Clayton Van Woerkom témoigne d'un accueil chaleureux de la part des Giennois, malgré une question quasi inévitable à chaque fois : "Qu'est-ce que vous faites ici ? Pourquoi Gien ?" Plus de l'étonnement que de l'hostilité. "Il y avait parfois un peu de méfiance, mais les personnes ont accepté de parler avec moi. Mon but, c'est de les comprendre, de comprendre leur vie."
Conscient du climat d'islamophobie régnant régulièrement en France, le jeune homme est allé aussi à la rencontre des non-musulmans du coin, pour comprendre "leurs perspectives variées, même si je ne suis pas forcément d'accord avec eux, pour apprécier leur humanité". Son but en tant que chercheur, c'est de "comprendre les autres même s'ils ne sont pas de mon avis ou de ma culture".
Ouvrir des portes
Une philosophie qui a séduit Lahbib Laghmiri, qui estime que de nombreuses communautés "vivent les unes à côté des autres mais pas les unes avec les autres". Et pour y remédier, rien de mieux que des échanges, de l'ouverture, et de la compréhension. "On espère que son travail peut ouvrir des portes."

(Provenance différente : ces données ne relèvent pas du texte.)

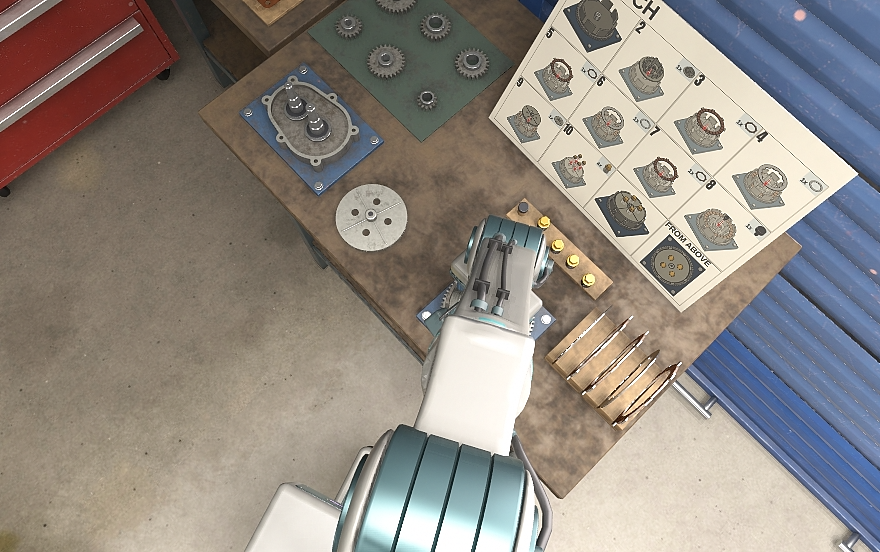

Le jeune étudiant raconte ainsi que de nombreuses personnes lui ont d'emblée demandé de "ne pas croire tout ce que je vois dans les médias, de voir ce qu'ils sont réellement". Pourtant, il a pu constaté que "le racisme et l'islamophobie, c'est pesant pour eux, mais ce n'est pas le plus important" :
Le plus important pour eux, c'est l'Islam en lui-même, l'apaisement que la religion amène dans leur vie. Certains n'étaient pas pratiquants avant, et sentaient un vide. Pour eux, la foi est un accomplissement, qui les aide à être de bonnes personnes.
Clayton Van Woerkom, étudiant américain en anthropologie sociale
Ce vendredi 19 août, Clayton Van Woerkom a fait ses adieux à la communauté, lors de la prière du vendredi à la mosquée de Gien. L'occasion de s'échanger quelques cadeaux, et le traditionnel thé, avant le retour aux États-Unis ce lundi. Là-bas, le jeune homme tâchera d'écrire son mémoire, qu'il aimerait publier dans une revue académique "d'ici un certain nombre d'années". Et qu'il pourrait venir présenter alors aux Giennois dont il a partagé la vie pendant trois mois.